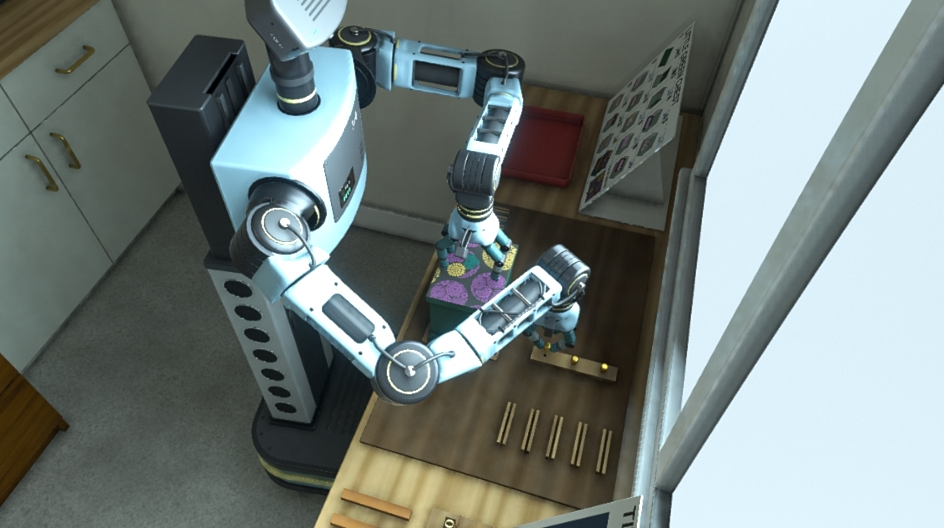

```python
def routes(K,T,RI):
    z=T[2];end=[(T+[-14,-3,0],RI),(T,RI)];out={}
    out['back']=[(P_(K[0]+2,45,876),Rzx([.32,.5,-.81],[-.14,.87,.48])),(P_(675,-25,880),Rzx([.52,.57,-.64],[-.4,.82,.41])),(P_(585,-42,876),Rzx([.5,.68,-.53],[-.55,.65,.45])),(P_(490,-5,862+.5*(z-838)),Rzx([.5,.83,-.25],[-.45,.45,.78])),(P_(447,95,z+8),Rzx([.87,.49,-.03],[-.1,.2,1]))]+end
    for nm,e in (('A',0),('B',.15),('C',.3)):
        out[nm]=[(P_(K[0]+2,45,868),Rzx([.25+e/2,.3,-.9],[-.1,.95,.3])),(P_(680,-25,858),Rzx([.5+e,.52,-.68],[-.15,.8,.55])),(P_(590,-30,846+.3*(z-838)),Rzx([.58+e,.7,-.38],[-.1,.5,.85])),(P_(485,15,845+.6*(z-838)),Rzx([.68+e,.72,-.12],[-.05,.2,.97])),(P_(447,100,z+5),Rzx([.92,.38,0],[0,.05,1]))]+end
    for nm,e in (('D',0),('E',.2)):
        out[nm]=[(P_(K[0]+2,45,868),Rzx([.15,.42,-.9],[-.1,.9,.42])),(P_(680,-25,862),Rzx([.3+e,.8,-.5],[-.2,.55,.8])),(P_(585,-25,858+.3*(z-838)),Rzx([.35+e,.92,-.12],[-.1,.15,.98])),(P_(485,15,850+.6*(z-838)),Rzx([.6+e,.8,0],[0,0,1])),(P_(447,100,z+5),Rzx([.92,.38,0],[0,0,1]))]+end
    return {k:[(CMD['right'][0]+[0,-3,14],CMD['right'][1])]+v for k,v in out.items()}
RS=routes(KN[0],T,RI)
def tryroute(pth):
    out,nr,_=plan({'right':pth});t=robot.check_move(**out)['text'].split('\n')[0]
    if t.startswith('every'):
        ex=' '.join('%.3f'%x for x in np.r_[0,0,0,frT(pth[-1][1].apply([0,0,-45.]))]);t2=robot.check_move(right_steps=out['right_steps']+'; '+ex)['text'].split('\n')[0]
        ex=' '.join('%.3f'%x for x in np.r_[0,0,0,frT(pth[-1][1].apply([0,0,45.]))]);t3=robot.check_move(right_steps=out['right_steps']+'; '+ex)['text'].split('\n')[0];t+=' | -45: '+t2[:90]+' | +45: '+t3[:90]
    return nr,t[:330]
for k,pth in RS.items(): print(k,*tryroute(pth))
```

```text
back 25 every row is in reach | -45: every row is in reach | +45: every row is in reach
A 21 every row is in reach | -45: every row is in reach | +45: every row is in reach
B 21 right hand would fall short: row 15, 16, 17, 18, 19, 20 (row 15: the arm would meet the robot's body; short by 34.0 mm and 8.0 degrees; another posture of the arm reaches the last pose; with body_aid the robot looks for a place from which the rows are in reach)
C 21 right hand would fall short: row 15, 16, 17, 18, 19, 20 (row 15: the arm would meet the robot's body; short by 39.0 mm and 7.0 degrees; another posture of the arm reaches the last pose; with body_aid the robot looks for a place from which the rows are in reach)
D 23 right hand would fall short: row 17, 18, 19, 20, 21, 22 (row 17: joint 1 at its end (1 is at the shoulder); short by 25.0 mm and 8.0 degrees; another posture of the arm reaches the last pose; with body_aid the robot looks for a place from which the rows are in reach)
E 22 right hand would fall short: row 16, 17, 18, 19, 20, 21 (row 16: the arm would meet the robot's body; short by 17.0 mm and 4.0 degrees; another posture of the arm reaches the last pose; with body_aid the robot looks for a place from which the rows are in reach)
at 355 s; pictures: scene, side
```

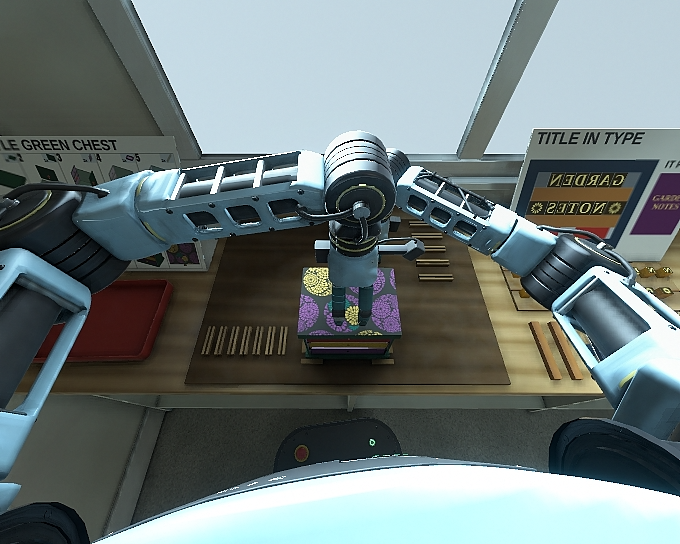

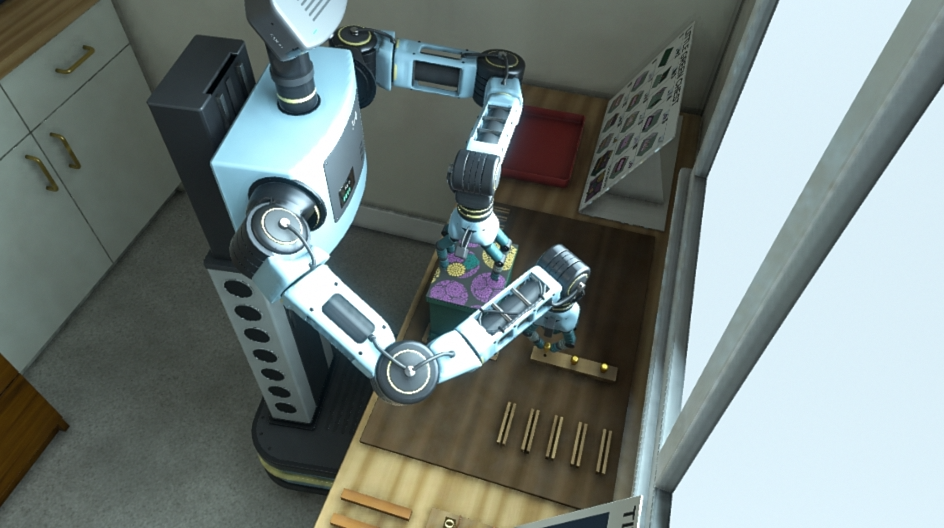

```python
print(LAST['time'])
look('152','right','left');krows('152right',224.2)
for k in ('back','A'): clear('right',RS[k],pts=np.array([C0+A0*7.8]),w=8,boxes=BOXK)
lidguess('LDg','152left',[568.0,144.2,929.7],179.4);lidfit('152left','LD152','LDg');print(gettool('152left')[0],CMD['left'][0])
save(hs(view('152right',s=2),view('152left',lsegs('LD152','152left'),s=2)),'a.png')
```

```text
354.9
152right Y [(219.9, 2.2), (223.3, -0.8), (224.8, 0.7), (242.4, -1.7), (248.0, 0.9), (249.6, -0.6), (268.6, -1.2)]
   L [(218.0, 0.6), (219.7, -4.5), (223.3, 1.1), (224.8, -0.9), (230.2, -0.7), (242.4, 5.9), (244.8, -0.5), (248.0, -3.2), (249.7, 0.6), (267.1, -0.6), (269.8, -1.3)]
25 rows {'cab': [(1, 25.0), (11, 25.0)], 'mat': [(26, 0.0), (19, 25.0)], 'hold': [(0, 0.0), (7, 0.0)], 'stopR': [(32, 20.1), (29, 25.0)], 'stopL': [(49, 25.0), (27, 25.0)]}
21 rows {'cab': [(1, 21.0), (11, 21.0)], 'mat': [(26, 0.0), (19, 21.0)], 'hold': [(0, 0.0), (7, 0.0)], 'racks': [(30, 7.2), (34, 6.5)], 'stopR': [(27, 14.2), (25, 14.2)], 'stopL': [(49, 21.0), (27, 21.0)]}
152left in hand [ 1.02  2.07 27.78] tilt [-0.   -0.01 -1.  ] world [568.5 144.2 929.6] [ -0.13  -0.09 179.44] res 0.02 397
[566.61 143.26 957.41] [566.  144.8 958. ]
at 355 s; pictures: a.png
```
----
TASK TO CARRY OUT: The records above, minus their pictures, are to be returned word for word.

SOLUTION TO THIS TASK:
```python
def routes(K,T,RI):
    z=T[2];end=[(T+[-14,-3,0],RI),(T,RI)];out={}
    out['back']=[(P_(K[0]+2,45,876),Rzx([.32,.5,-.81],[-.14,.87,.48])),(P_(675,-25,880),Rzx([.52,.57,-.64],[-.4,.82,.41])),(P_(585,-42,876),Rzx([.5,.68,-.53],[-.55,.65,.45])),(P_(490,-5,862+.5*(z-838)),Rzx([.5,.83,-.25],[-.45,.45,.78])),(P_(447,95,z+8),Rzx([.87,.49,-.03],[-.1,.2,1]))]+end
    for nm,e in (('A',0),('B',.15),('C',.3)):
        out[nm]=[(P_(K[0]+2,45,868),Rzx([.25+e/2,.3,-.9],[-.1,.95,.3])),(P_(680,-25,858),Rzx([.5+e,.52,-.68],[-.15,.8,.55])),(P_(590,-30,846+.3*(z-838)),Rzx([.58+e,.7,-.38],[-.1,.5,.85])),(P_(485,15,845+.6*(z-838)),Rzx([.68+e,.72,-.12],[-.05,.2,.97])),(P_(447,100,z+5),Rzx([.92,.38,0],[0,.05,1]))]+end
    for nm,e in (('D',0),('E',.2)):
        out[nm]=[(P_(K[0]+2,45,868),Rzx([.15,.42,-.9],[-.1,.9,.42])),(P_(680,-25,862),Rzx([.3+e,.8,-.5],[-.2,.55,.8])),(P_(585,-25,858+.3*(z-838)),Rzx([.35+e,.92,-.12],[-.1,.15,.98])),(P_(485,15,850+.6*(z-838)),Rzx([.6+e,.8,0],[0,0,1])),(P_(447,100,z+5),Rzx([.92,.38,0],[0,0,1]))]+end
    return {k:[(CMD['right'][0]+[0,-3,14],CMD['right'][1])]+v for k,v in out.items()}
RS=routes(KN[0],T,RI)
def tryroute(pth):
    out,nr,_=plan({'right':pth});t=robot.check_move(**out)['text'].split('\n')[0]
    if t.startswith('every'):
        ex=' '.join('%.3f'%x for x in np.r_[0,0,0,frT(pth[-1][1].apply([0,0,-45.]))]);t2=robot.check_move(right_steps=out['right_steps']+'; '+ex)['text'].split('\n')[0]
        ex=' '.join('%.3f'%x for x in np.r_[0,0,0,frT(pth[-1][1].apply([0,0,45.]))]);t3=robot.check_move(right_steps=out['right_steps']+'; '+ex)['text'].split('\n')[0];t+=' | -45: '+t2[:90]+' | +45: '+t3[:90]
    return nr,t[:330]
for k,pth in RS.items(): print(k,*tryroute(pth))
```

```text
back 25 every row is in reach | -45: every row is in reach | +45: every row is in reach
A 21 every row is in reach | -45: every row is in reach | +45: every row is in reach
B 21 right hand would fall short: row 15, 16, 17, 18, 19, 20 (row 15: the arm would meet the robot's body; short by 34.0 mm and 8.0 degrees; another posture of the arm reaches the last pose; with body_aid the robot looks for a place from which the rows are in reach)
C 21 right hand would fall short: row 15, 16, 17, 18, 19, 20 (row 15: the arm would meet the robot's body; short by 39.0 mm and 7.0 degrees; another posture of the arm reaches the last pose; with body_aid the robot looks for a place from which the rows are in reach)
D 23 right hand would fall short: row 17, 18, 19, 20, 21, 22 (row 17: joint 1 at its end (1 is at the shoulder); short by 25.0 mm and 8.0 degrees; another posture of the arm reaches the last pose; with body_aid the robot looks for a place from which the rows are in reach)
E 22 right hand would fall short: row 16, 17, 18, 19, 20, 21 (row 16: the arm would meet the robot's body; short by 17.0 mm and 4.0 degrees; another posture of the arm reaches the last pose; with body_aid the robot looks for a place from which the rows are in reach)
at 355 s; pictures: scene, side
```



```python
print(LAST['time'])
look('152','right','left');krows('152right',224.2)
for k in ('back','A'): clear('right',RS[k],pts=np.array([C0+A0*7.8]),w=8,boxes=BOXK)
lidguess('LDg','152left',[568.0,144.2,929.7],179.4);lidfit('152left','LD152','LDg');print(gettool('152left')[0],CMD['left'][0])
save(hs(view('152right',s=2),view('152left',lsegs('LD152','152left'),s=2)),'a.png')
```

```text
354.9
152right Y [(219.9, 2.2), (223.3, -0.8), (224.8, 0.7), (242.4, -1.7), (248.0, 0.9), (249.6, -0.6), (268.6, -1.2)]
   L [(218.0, 0.6), (219.7, -4.5), (223.3, 1.1), (224.8, -0.9), (230.2, -0.7), (242.4, 5.9), (244.8, -0.5), (248.0, -3.2), (249.7, 0.6), (267.1, -0.6), (269.8, -1.3)]
25 rows {'cab': [(1, 25.0), (11, 25.0)], 'mat': [(26, 0.0), (19, 25.0)], 'hold': [(0, 0.0), (7, 0.0)], 'stopR': [(32, 20.1), (29, 25.0)], 'stopL': [(49, 25.0), (27, 25.0)]}
21 rows {'cab': [(1, 21.0), (11, 21.0)], 'mat': [(26, 0.0), (19, 21.0)], 'hold': [(0, 0.0), (7, 0.0)], 'racks': [(30, 7.2), (34, 6.5)], 'stopR': [(27, 14.2), (25, 14.2)], 'stopL': [(49, 21.0), (27, 21.0)]}
152left in hand [ 1.02  2.07 27.78] tilt [-0.   -0.01 -1.  ] world [568.5 144.2 929.6] [ -0.13  -0.09 179.44] res 0.02 397
[566.61 143.26 957.41] [566.  144.8 958. ]
at 355 s; pictures: a.png
```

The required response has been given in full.